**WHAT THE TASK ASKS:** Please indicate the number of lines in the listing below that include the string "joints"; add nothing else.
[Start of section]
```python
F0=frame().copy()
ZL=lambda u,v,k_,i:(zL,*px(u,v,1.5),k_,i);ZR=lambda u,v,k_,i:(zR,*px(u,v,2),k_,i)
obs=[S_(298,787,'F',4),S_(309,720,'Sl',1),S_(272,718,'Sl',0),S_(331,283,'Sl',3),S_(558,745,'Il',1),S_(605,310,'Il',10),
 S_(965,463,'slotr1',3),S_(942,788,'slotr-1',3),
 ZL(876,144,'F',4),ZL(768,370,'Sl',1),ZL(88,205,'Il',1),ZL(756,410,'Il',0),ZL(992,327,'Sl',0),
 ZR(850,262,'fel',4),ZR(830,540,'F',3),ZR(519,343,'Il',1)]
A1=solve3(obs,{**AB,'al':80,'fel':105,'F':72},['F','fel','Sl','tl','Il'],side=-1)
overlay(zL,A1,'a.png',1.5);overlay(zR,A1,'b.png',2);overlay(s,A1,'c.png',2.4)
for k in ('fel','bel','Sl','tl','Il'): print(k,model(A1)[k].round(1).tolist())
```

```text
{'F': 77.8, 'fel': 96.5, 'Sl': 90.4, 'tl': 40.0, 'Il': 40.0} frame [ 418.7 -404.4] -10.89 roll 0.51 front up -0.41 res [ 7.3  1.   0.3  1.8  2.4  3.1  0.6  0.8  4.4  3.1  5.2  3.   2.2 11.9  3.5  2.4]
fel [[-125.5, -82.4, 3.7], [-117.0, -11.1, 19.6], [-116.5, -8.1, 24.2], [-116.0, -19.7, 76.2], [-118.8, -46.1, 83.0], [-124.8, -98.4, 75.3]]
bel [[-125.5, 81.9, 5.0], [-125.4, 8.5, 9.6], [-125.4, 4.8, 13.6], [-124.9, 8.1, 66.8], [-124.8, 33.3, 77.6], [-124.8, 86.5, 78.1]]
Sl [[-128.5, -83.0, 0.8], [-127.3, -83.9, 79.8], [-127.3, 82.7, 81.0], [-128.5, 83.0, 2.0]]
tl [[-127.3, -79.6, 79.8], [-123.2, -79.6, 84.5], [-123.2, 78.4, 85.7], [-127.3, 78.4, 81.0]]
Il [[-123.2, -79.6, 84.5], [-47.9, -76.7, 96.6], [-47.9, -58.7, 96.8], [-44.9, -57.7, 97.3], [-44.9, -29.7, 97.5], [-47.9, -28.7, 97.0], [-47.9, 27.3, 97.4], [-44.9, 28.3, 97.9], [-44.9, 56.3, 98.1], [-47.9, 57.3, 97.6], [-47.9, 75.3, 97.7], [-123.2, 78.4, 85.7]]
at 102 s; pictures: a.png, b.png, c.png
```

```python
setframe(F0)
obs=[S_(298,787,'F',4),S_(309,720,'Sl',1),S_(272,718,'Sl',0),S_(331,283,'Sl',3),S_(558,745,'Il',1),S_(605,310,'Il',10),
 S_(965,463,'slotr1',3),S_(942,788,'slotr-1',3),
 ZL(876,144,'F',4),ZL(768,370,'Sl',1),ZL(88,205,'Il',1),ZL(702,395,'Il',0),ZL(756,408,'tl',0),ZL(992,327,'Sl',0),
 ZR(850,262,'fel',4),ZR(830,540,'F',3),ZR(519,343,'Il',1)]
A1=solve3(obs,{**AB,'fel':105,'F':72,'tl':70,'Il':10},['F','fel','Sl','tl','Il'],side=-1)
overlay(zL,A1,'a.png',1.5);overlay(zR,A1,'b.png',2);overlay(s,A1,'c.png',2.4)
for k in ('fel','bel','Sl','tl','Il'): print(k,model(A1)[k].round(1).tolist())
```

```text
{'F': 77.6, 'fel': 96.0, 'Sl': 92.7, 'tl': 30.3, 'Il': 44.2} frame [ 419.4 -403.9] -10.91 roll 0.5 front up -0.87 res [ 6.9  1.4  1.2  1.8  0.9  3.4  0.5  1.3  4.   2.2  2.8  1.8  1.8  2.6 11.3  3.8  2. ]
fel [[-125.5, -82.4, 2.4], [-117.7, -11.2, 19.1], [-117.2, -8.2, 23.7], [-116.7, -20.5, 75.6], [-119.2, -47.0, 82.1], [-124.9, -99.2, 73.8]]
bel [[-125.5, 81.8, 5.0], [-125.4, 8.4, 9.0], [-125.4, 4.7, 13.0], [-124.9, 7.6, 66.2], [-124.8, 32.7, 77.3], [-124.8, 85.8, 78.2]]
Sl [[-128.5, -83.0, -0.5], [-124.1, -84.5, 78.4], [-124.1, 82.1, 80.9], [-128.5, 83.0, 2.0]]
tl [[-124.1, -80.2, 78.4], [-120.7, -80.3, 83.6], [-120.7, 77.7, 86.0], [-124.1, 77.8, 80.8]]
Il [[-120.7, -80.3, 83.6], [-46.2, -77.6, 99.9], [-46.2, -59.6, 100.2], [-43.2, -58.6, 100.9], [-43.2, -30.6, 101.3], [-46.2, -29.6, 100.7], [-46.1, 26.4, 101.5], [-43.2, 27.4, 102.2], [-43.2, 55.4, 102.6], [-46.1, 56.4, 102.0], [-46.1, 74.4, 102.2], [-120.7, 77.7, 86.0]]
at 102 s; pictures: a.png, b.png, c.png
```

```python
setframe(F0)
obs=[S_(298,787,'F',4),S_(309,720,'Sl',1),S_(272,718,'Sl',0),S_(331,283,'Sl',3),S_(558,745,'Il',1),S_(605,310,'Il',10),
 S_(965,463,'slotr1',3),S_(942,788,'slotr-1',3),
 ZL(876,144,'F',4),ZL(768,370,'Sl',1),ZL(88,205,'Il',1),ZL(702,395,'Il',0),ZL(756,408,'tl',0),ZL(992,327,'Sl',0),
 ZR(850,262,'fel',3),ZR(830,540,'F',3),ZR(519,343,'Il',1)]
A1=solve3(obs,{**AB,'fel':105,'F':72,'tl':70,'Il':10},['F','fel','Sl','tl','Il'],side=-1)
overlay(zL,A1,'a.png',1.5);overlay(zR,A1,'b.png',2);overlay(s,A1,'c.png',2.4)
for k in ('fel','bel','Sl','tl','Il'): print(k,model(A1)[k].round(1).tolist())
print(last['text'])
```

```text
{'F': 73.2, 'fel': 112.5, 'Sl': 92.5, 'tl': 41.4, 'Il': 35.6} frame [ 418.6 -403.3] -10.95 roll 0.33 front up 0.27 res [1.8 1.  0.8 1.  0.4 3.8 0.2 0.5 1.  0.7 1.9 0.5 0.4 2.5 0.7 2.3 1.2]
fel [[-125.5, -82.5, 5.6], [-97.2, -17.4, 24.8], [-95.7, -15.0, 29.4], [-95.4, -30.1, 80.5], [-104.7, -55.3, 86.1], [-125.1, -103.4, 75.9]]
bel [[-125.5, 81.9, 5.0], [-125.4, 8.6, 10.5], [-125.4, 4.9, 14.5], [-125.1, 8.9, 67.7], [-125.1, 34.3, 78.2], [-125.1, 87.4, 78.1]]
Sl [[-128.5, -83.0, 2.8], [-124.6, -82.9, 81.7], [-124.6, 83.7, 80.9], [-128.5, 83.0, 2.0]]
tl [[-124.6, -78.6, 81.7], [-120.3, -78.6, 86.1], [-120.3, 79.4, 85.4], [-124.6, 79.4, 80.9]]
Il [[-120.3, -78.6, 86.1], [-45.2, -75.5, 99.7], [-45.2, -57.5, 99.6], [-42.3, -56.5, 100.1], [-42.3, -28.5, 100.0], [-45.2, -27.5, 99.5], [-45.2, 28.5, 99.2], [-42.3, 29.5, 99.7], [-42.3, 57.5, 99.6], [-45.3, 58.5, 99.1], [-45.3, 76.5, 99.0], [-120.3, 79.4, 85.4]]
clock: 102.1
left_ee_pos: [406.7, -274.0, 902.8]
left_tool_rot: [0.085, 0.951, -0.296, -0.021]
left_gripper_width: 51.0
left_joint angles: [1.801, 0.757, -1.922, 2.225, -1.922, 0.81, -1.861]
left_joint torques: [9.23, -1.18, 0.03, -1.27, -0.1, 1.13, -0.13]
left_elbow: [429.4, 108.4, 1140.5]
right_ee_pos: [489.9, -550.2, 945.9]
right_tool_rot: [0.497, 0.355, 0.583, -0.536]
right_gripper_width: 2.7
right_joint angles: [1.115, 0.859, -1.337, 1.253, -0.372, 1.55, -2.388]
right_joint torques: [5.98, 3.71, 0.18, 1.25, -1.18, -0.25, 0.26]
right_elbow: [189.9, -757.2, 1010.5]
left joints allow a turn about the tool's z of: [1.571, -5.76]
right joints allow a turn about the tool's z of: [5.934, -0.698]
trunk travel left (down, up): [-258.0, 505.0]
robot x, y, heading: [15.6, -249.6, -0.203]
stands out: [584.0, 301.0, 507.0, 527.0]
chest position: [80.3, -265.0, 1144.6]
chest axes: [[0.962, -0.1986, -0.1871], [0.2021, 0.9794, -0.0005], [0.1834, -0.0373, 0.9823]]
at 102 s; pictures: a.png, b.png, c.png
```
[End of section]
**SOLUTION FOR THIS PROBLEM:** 2